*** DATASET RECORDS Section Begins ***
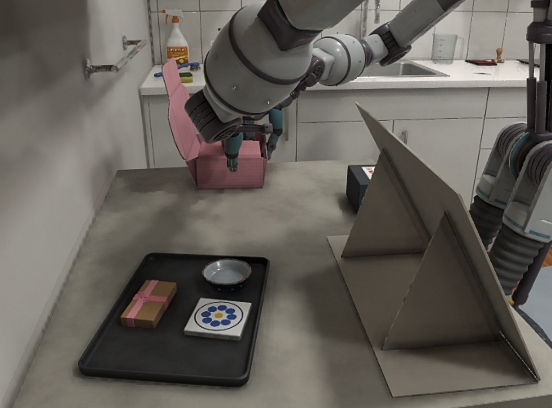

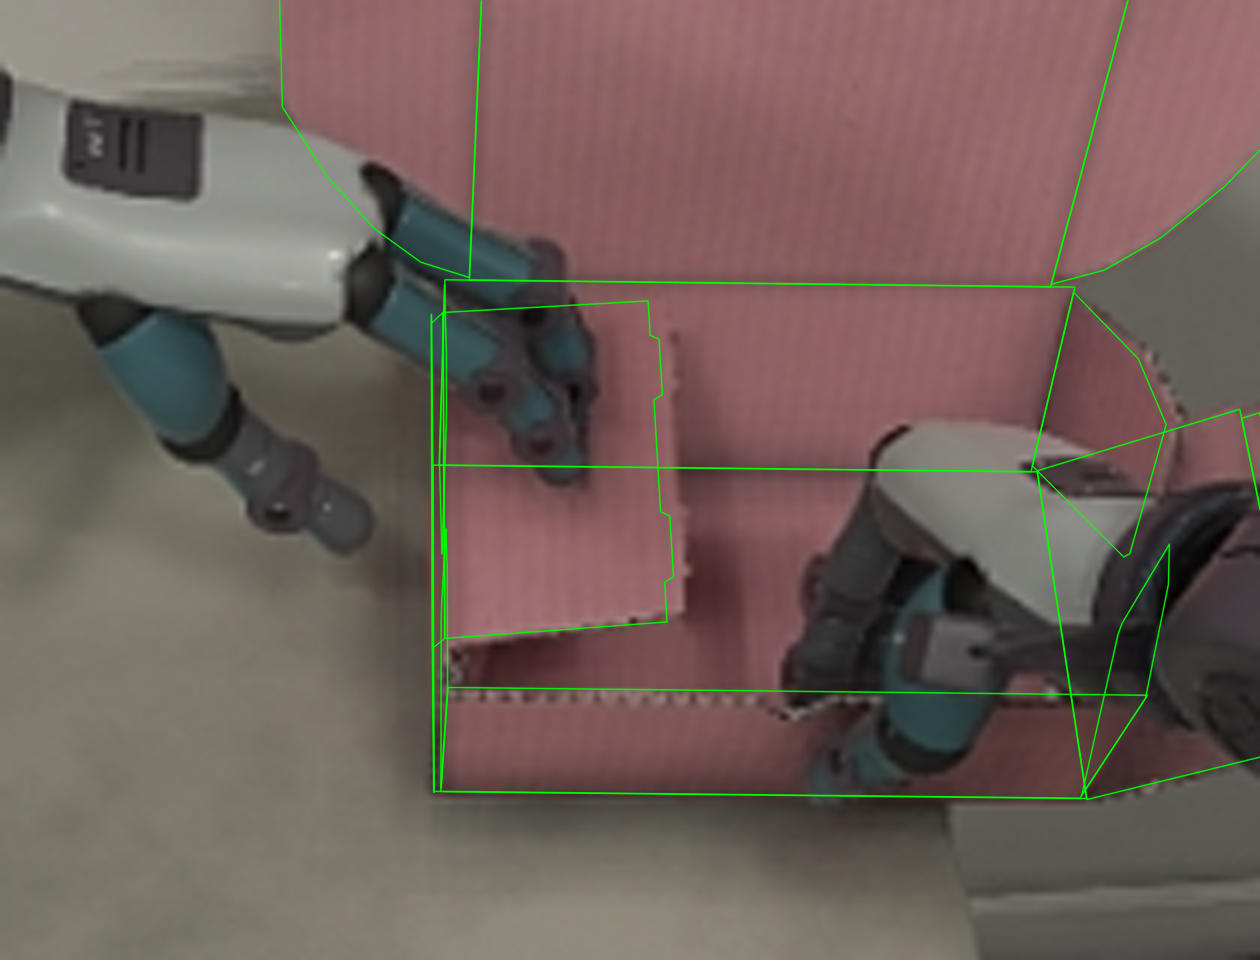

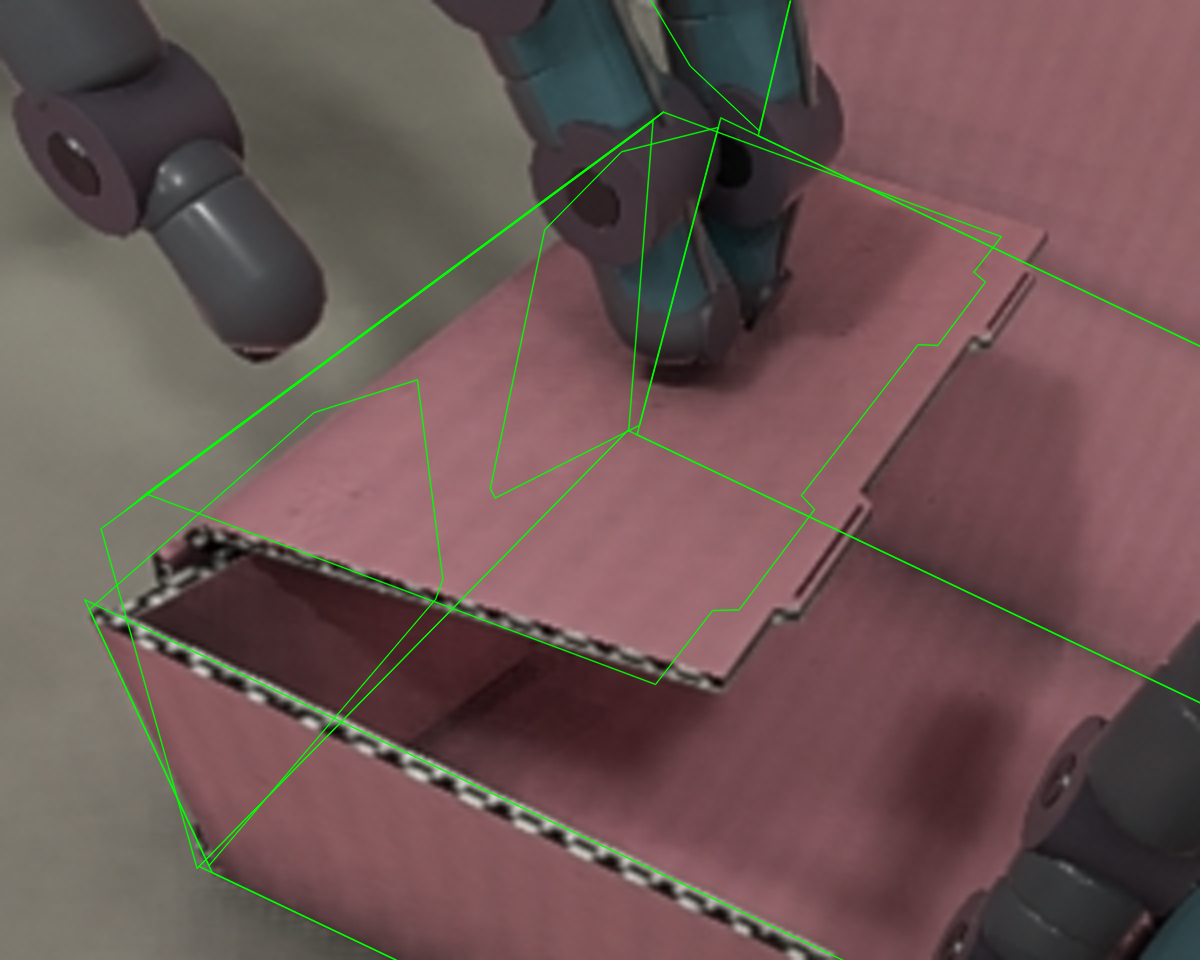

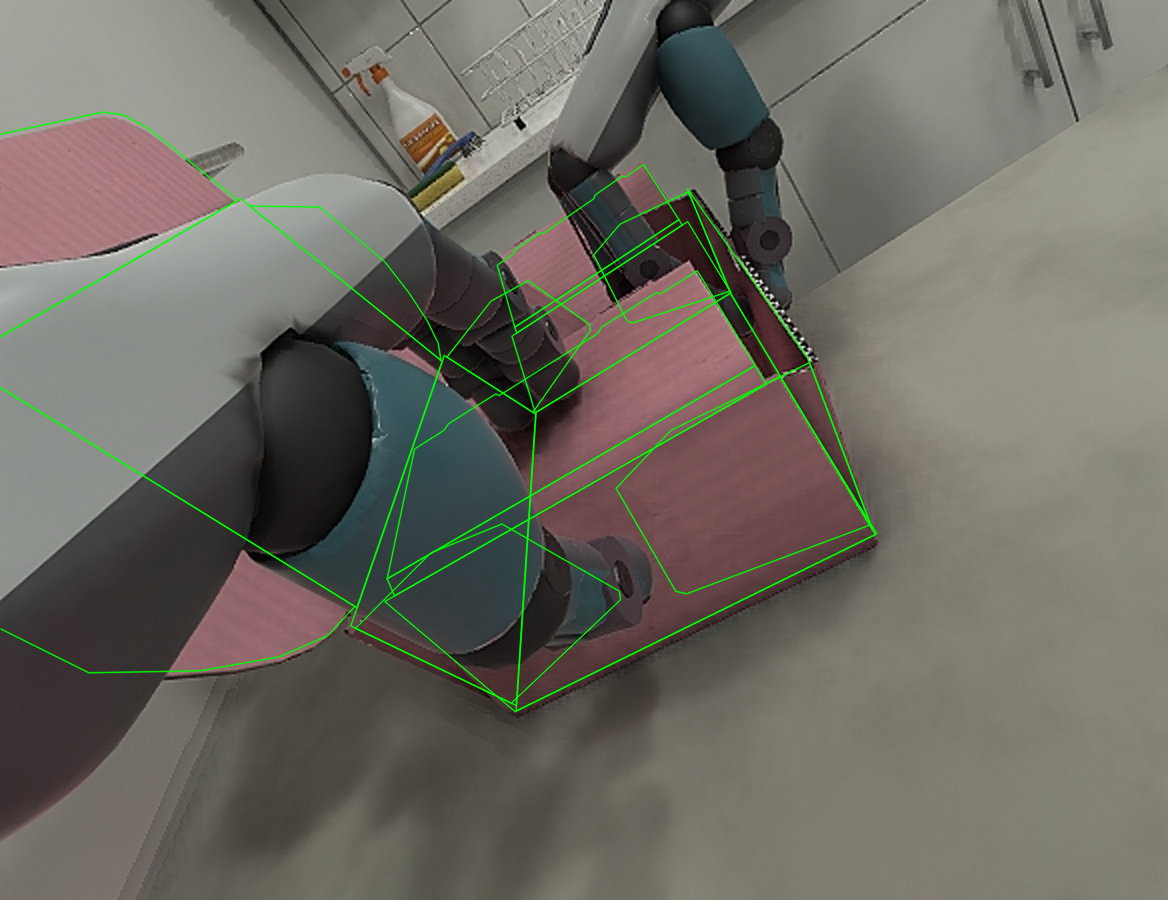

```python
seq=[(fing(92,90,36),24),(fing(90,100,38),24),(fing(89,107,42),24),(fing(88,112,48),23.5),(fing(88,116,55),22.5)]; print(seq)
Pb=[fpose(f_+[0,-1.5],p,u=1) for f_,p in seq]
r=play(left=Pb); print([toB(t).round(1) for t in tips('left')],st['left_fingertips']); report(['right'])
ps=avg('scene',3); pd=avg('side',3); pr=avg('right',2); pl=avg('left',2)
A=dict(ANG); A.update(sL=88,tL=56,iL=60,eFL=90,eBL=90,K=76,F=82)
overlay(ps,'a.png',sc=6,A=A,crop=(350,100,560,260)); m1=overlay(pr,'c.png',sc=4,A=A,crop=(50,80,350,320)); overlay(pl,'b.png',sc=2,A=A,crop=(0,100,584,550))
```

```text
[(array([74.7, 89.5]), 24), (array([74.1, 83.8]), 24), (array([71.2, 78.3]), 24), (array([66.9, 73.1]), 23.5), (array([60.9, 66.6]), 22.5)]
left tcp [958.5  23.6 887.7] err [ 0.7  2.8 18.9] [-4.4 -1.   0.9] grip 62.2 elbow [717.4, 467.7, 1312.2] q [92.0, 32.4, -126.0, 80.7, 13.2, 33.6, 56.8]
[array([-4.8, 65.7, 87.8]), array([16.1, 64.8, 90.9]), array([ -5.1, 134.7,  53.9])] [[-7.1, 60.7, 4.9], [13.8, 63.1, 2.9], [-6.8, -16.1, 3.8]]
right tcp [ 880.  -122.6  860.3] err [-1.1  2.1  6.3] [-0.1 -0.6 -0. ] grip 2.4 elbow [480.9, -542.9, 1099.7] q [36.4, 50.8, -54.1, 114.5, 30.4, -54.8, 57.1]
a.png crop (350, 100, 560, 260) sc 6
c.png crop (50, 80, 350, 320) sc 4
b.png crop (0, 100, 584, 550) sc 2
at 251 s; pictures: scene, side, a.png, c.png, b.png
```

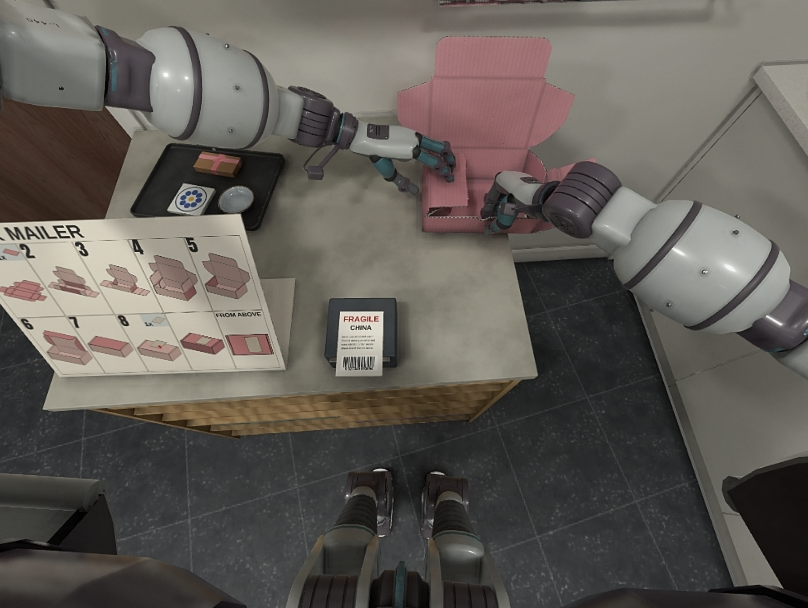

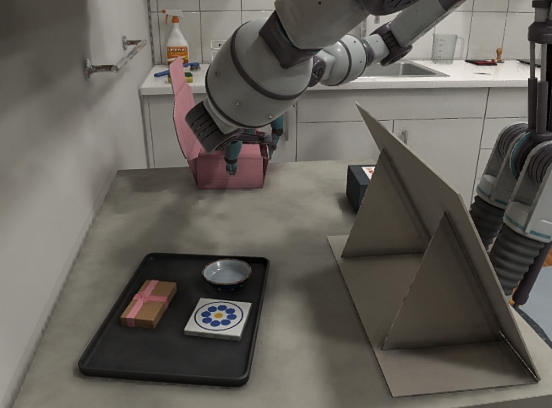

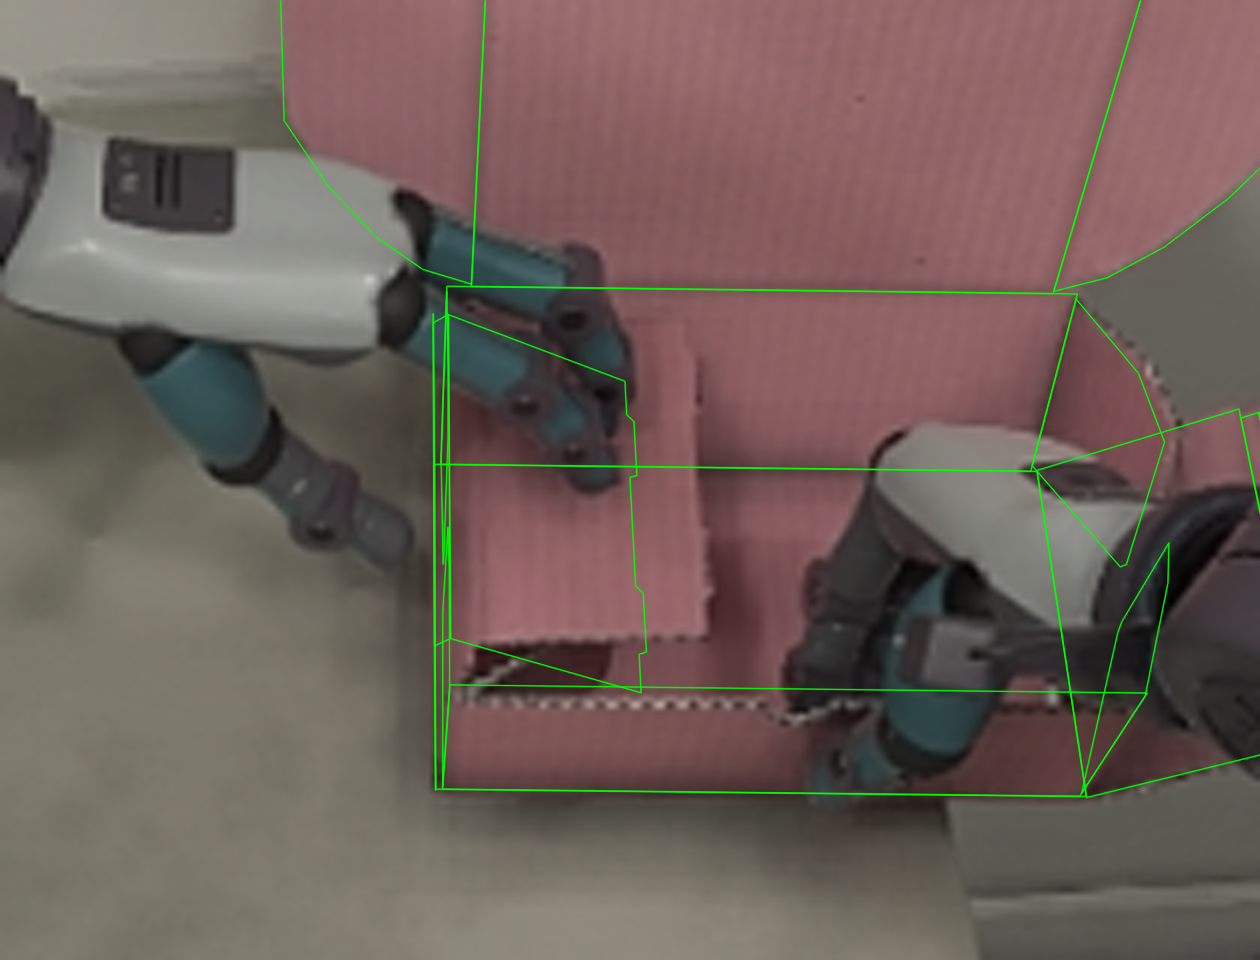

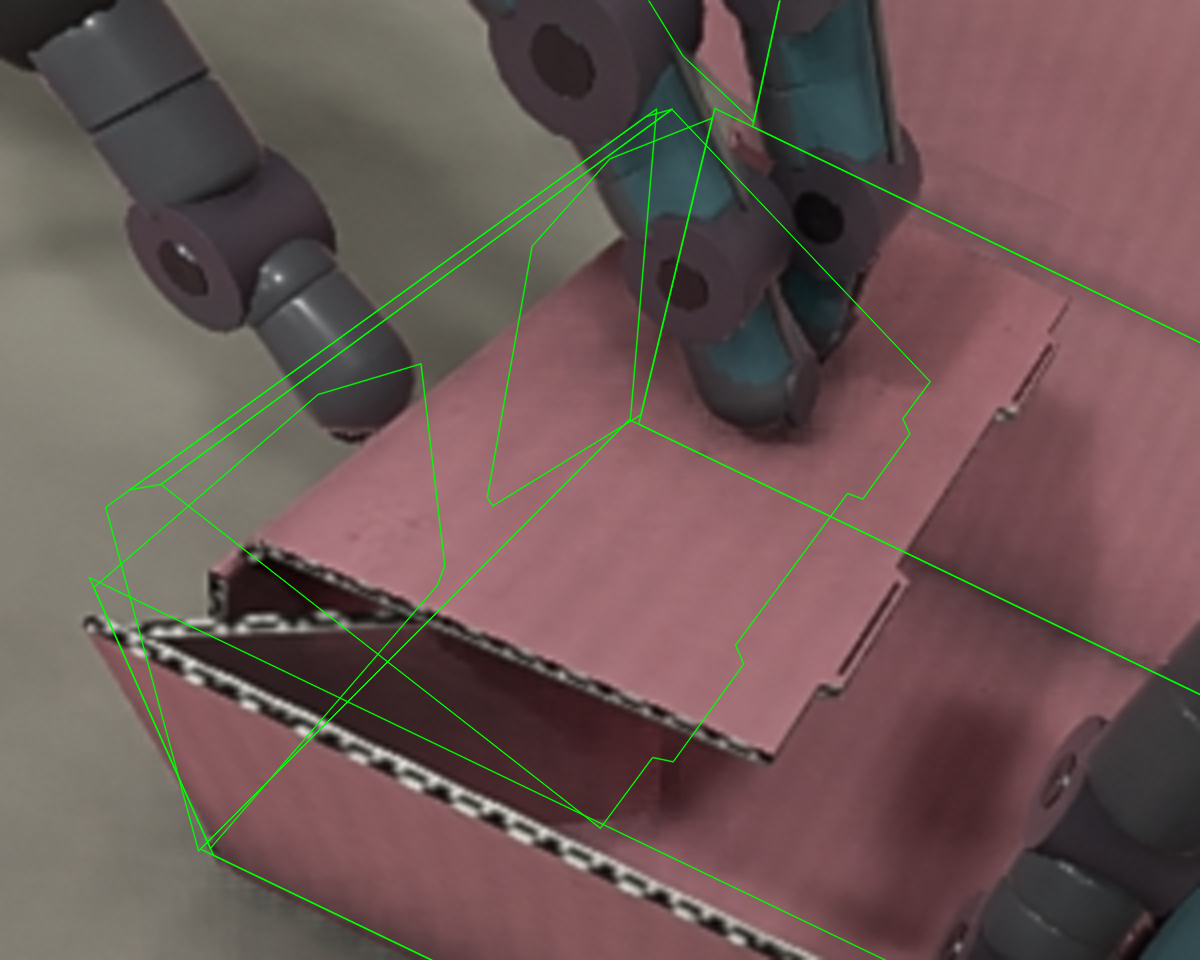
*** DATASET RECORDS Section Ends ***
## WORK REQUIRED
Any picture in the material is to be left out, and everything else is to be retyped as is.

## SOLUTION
```python
seq=[(fing(92,90,36),24),(fing(90,100,38),24),(fing(89,107,42),24),(fing(88,112,48),23.5),(fing(88,116,55),22.5)]; print(seq)
Pb=[fpose(f_+[0,-1.5],p,u=1) for f_,p in seq]
r=play(left=Pb); print([toB(t).round(1) for t in tips('left')],st['left_fingertips']); report(['right'])
ps=avg('scene',3); pd=avg('side',3); pr=avg('right',2); pl=avg('left',2)
A=dict(ANG); A.update(sL=88,tL=56,iL=60,eFL=90,eBL=90,K=76,F=82)
overlay(ps,'a.png',sc=6,A=A,crop=(350,100,560,260)); m1=overlay(pr,'c.png',sc=4,A=A,crop=(50,80,350,320)); overlay(pl,'b.png',sc=2,A=A,crop=(0,100,584,550))
```

```text
[(array([74.7, 89.5]), 24), (array([74.1, 83.8]), 24), (array([71.2, 78.3]), 24), (array([66.9, 73.1]), 23.5), (array([60.9, 66.6]), 22.5)]
left tcp [958.5  23.6 887.7] err [ 0.7  2.8 18.9] [-4.4 -1.   0.9] grip 62.2 elbow [717.4, 467.7, 1312.2] q [92.0, 32.4, -126.0, 80.7, 13.2, 33.6, 56.8]
[array([-4.8, 65.7, 87.8]), array([16.1, 64.8, 90.9]), array([ -5.1, 134.7,  53.9])] [[-7.1, 60.7, 4.9], [13.8, 63.1, 2.9], [-6.8, -16.1, 3.8]]
right tcp [ 880.  -122.6  860.3] err [-1.1  2.1  6.3] [-0.1 -0.6 -0. ] grip 2.4 elbow [480.9, -542.9, 1099.7] q [36.4, 50.8, -54.1, 114.5, 30.4, -54.8, 57.1]
a.png crop (350, 100, 560, 260) sc 6
c.png crop (50, 80, 350, 320) sc 4
b.png crop (0, 100, 584, 550) sc 2
at 251 s; pictures: scene, side, a.png, c.png, b.png
```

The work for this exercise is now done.